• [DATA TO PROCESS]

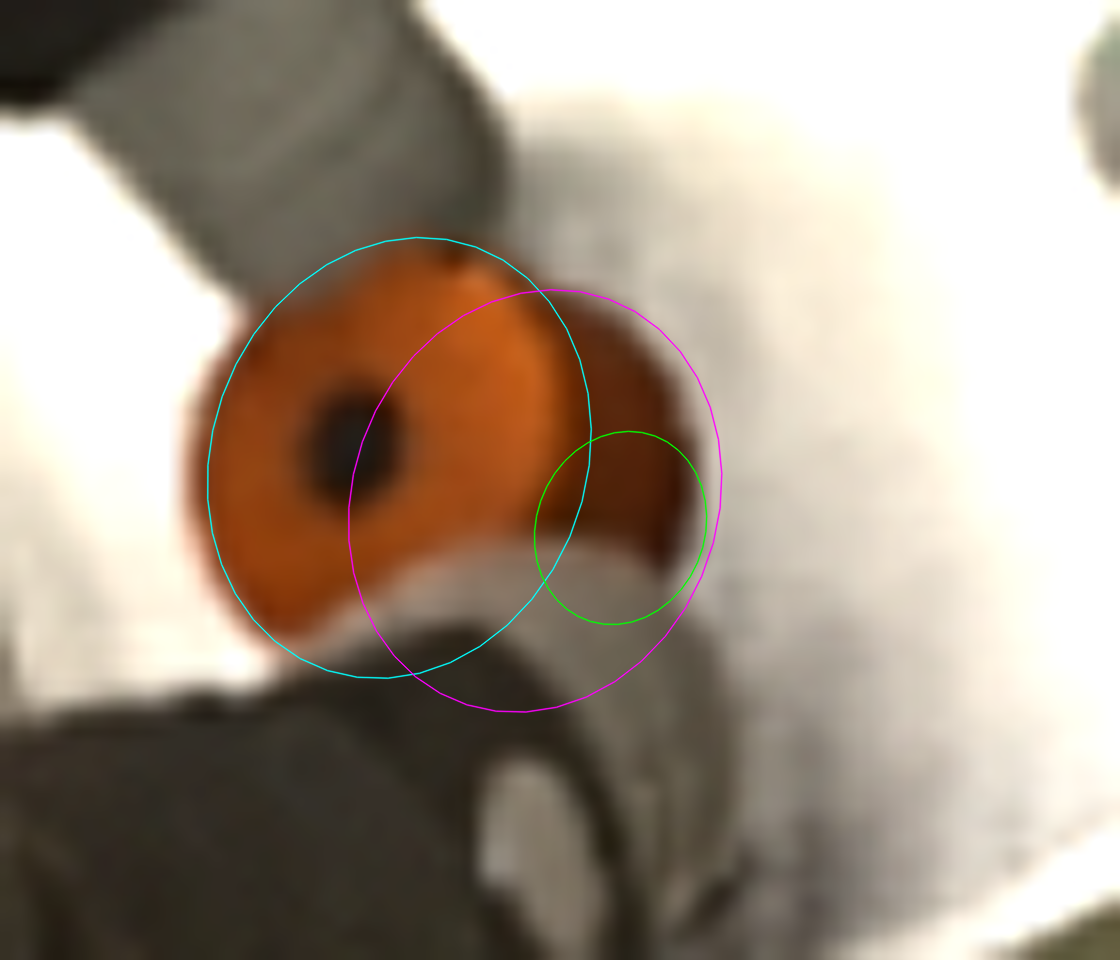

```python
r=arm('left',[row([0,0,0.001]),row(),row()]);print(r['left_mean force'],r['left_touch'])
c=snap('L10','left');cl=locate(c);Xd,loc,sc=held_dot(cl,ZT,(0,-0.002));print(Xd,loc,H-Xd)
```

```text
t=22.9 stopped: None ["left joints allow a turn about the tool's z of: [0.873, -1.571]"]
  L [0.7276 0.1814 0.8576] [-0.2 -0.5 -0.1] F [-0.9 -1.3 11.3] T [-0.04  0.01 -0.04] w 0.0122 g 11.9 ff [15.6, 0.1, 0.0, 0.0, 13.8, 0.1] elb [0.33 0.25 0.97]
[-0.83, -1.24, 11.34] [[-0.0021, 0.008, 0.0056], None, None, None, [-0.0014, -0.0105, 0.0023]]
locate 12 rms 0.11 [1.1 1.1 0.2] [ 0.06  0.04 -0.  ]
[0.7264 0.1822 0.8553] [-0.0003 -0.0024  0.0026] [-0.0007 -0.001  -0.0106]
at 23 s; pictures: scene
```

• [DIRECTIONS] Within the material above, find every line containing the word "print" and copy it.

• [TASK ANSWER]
r=arm('left',[row([0,0,0.001]),row(),row()]);print(r['left_mean force'],r['left_touch'])
c=snap('L10','left');cl=locate(c);Xd,loc,sc=held_dot(cl,ZT,(0,-0.002));print(Xd,loc,H-Xd)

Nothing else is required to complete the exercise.